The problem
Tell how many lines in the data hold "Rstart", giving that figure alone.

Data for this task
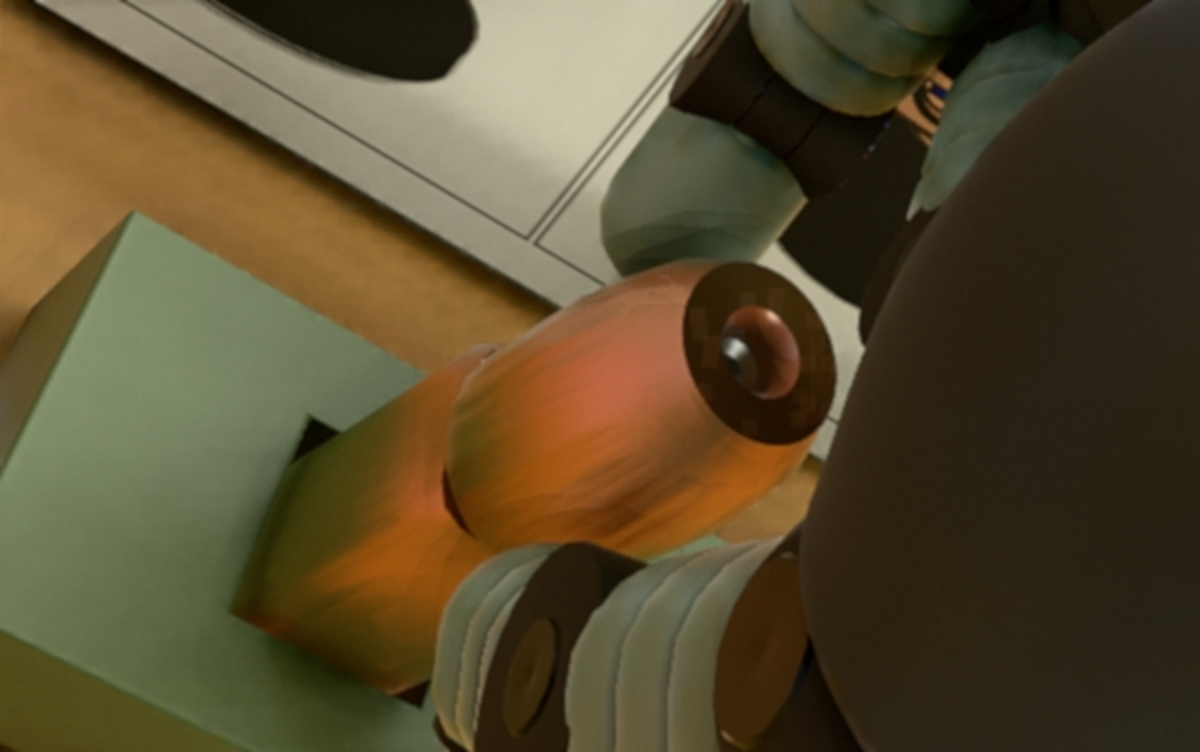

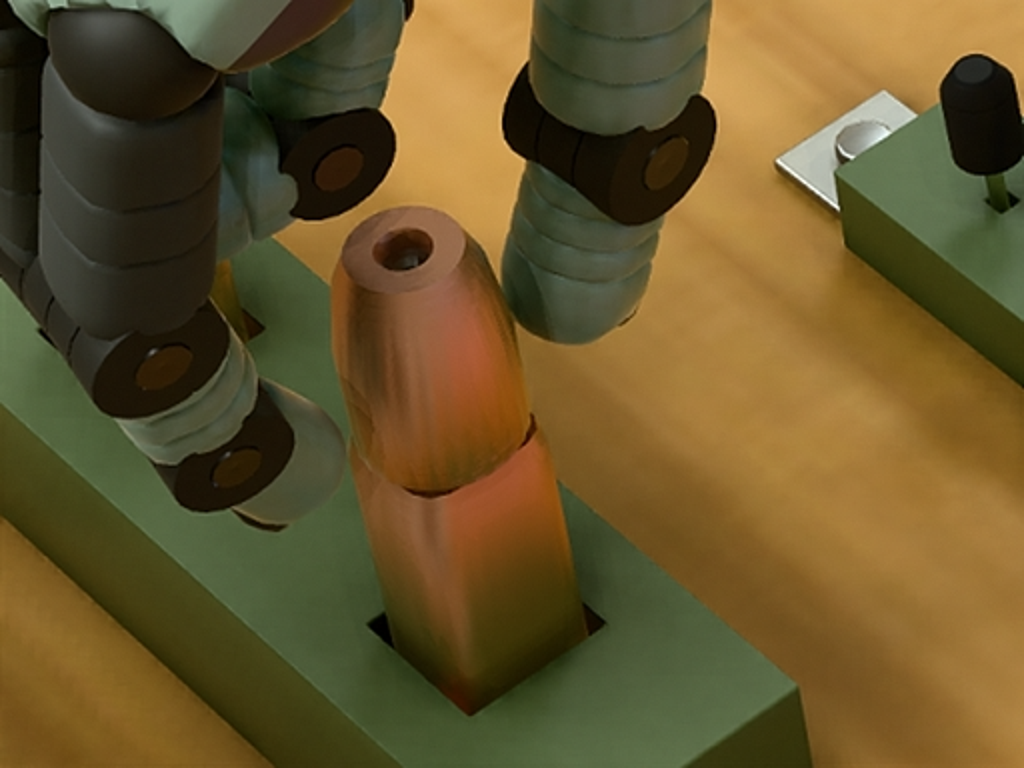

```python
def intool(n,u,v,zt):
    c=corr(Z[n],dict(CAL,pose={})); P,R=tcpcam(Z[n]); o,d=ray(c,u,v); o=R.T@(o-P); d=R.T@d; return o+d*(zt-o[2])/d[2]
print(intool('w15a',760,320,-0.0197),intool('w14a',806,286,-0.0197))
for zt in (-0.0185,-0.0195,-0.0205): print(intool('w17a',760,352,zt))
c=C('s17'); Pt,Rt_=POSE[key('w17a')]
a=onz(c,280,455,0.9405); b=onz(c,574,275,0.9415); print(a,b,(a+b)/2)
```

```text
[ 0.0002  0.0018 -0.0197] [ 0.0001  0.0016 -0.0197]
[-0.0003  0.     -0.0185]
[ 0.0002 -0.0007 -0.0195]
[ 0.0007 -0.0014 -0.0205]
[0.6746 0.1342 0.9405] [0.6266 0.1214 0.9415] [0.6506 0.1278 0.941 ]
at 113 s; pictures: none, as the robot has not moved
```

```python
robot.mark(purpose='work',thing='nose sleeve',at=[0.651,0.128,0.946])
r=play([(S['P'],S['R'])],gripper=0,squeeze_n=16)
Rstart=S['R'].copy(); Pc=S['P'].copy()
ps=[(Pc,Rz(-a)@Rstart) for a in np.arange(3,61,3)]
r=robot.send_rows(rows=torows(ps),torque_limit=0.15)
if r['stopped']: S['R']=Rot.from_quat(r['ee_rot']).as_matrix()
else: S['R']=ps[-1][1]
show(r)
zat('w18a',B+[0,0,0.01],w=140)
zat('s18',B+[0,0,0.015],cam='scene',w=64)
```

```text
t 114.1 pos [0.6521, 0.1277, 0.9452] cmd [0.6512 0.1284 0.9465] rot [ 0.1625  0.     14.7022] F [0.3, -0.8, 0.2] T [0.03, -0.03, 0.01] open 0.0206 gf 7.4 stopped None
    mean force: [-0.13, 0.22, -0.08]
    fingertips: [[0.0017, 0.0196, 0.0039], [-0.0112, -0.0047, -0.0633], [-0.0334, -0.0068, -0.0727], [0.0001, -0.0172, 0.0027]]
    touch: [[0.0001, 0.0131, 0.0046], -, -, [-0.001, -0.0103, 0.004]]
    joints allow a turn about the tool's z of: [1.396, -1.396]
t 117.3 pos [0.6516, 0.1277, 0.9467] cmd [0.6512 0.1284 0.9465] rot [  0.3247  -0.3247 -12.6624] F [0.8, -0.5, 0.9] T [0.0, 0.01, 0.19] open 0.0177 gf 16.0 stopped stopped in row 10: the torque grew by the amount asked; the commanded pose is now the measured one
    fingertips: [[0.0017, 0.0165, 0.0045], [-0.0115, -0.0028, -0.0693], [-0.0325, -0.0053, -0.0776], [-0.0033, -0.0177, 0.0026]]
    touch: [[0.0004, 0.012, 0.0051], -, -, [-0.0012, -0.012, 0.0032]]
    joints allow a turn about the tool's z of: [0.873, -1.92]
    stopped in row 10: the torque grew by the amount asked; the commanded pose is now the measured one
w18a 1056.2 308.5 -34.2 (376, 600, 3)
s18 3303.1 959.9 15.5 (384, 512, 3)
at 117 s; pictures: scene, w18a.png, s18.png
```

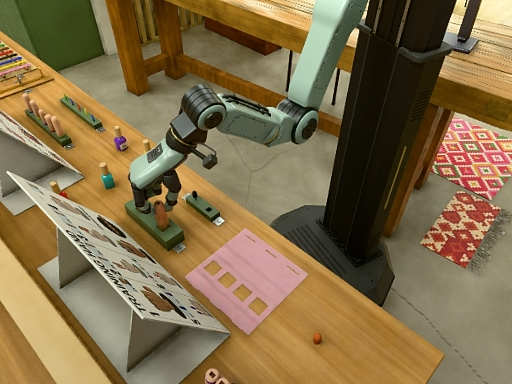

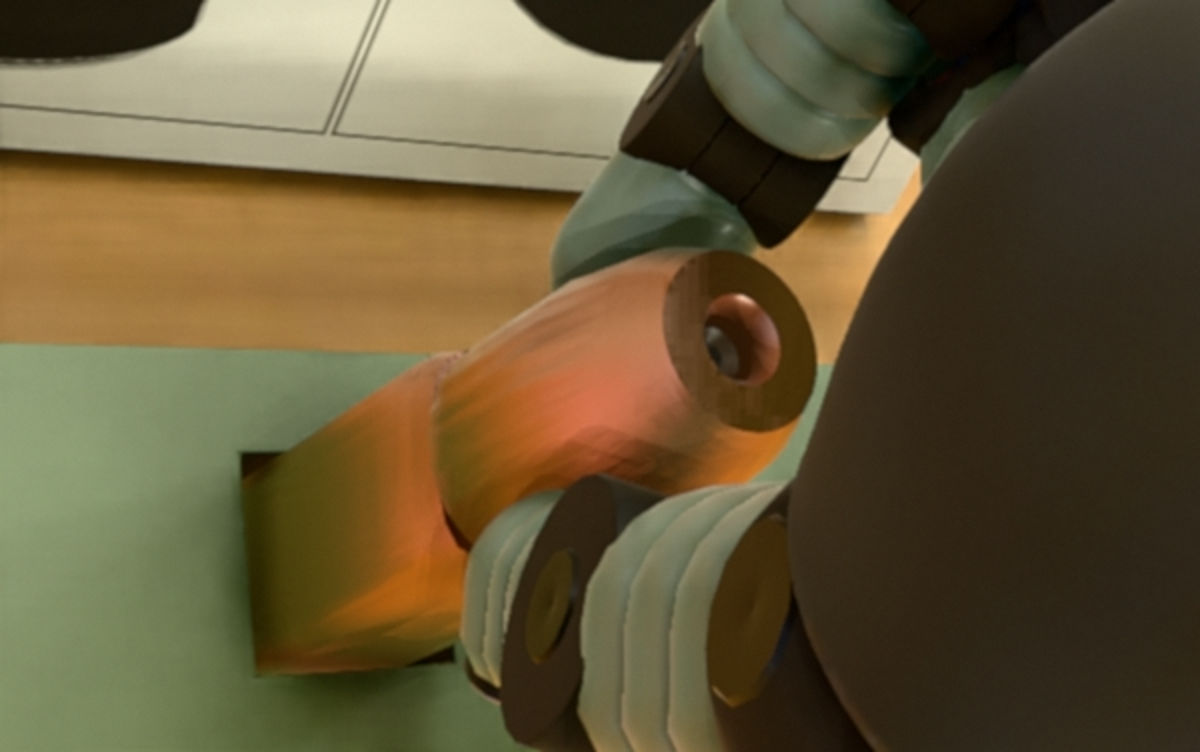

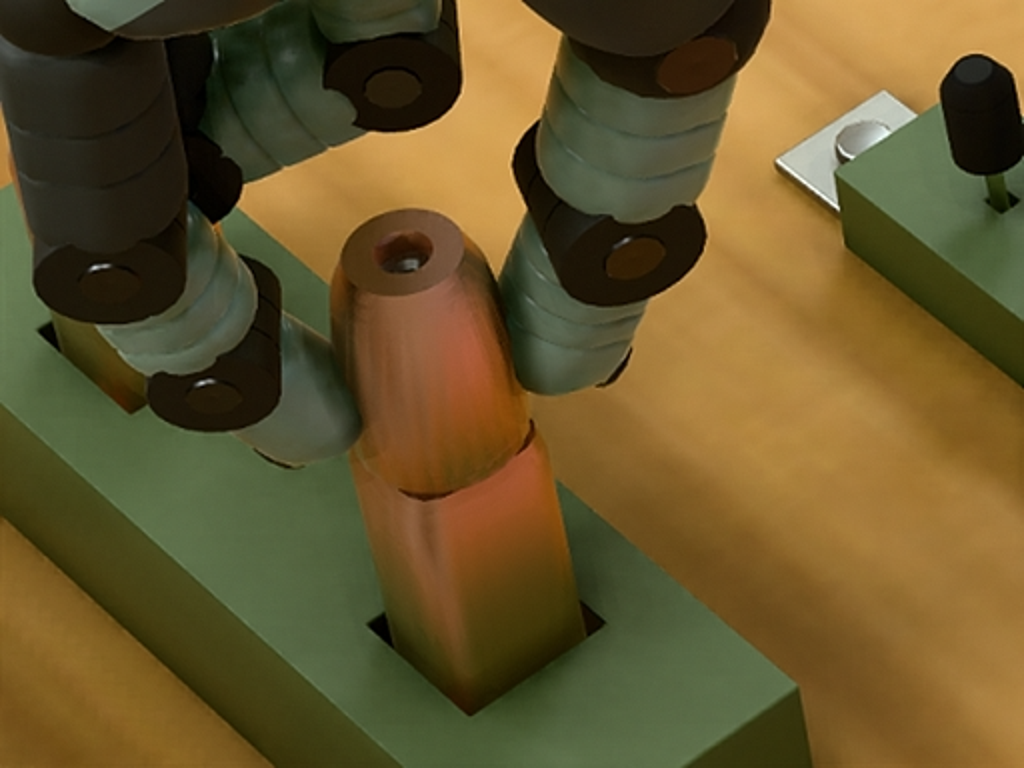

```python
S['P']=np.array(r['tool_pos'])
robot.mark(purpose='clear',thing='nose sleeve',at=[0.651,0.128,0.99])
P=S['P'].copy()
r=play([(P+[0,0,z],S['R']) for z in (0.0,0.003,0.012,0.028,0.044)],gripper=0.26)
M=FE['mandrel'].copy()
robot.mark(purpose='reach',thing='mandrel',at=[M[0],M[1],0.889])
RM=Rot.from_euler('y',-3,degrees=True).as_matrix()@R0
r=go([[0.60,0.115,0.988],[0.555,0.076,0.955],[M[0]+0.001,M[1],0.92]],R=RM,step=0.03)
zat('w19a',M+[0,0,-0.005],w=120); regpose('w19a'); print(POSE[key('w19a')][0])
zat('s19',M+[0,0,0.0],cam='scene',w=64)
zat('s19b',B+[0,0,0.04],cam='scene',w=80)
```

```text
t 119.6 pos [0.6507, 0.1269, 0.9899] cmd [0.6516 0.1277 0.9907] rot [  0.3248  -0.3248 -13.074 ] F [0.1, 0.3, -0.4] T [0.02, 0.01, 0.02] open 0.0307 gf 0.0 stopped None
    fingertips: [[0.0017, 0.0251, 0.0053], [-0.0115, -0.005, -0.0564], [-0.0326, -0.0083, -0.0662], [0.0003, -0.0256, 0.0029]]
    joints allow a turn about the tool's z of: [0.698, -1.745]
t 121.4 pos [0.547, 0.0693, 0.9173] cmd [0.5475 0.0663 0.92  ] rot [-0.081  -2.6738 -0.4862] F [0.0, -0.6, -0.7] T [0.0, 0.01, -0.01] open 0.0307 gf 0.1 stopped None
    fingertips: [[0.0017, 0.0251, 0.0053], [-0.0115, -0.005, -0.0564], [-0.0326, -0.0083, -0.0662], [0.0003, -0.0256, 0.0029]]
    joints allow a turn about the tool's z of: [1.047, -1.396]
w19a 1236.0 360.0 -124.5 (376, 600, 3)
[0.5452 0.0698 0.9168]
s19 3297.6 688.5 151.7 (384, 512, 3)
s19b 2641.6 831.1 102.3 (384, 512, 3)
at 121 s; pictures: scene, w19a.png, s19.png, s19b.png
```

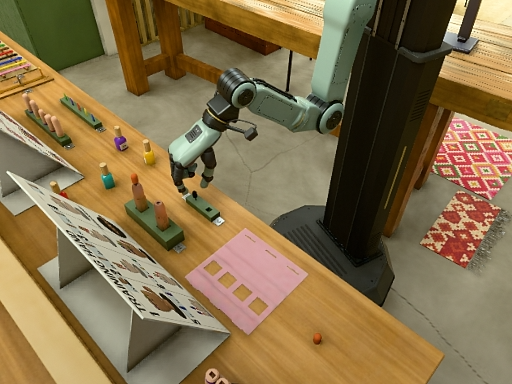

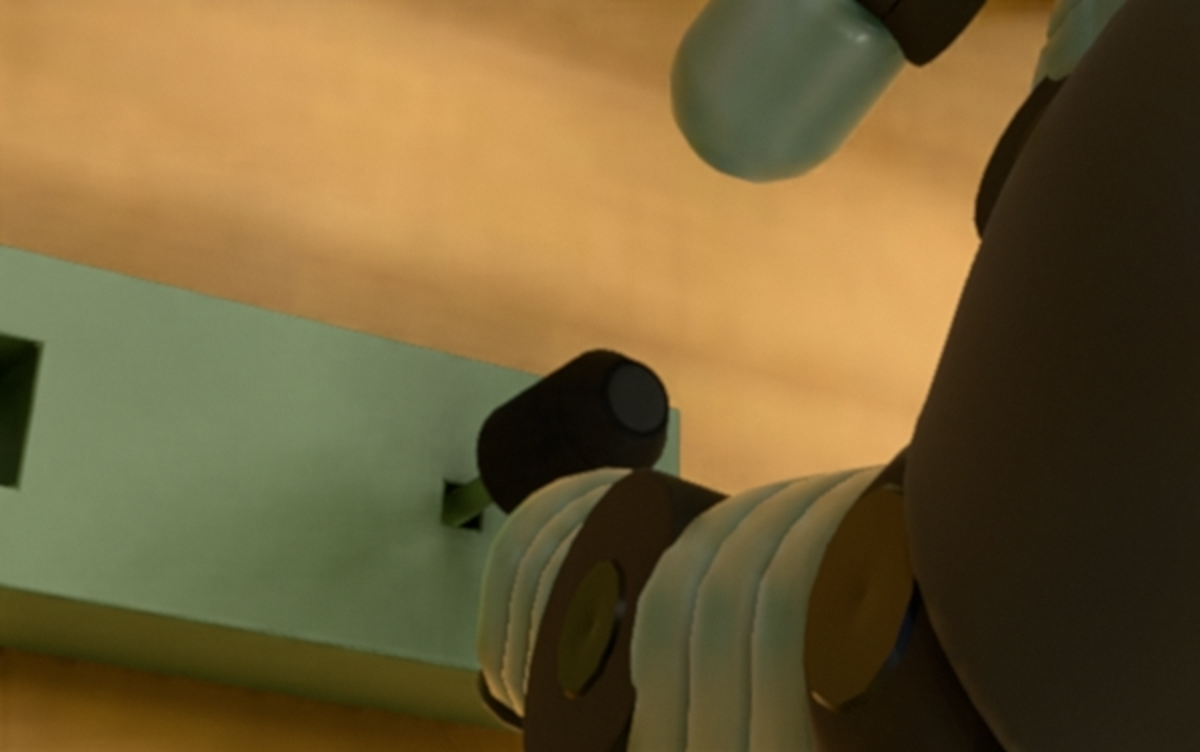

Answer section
2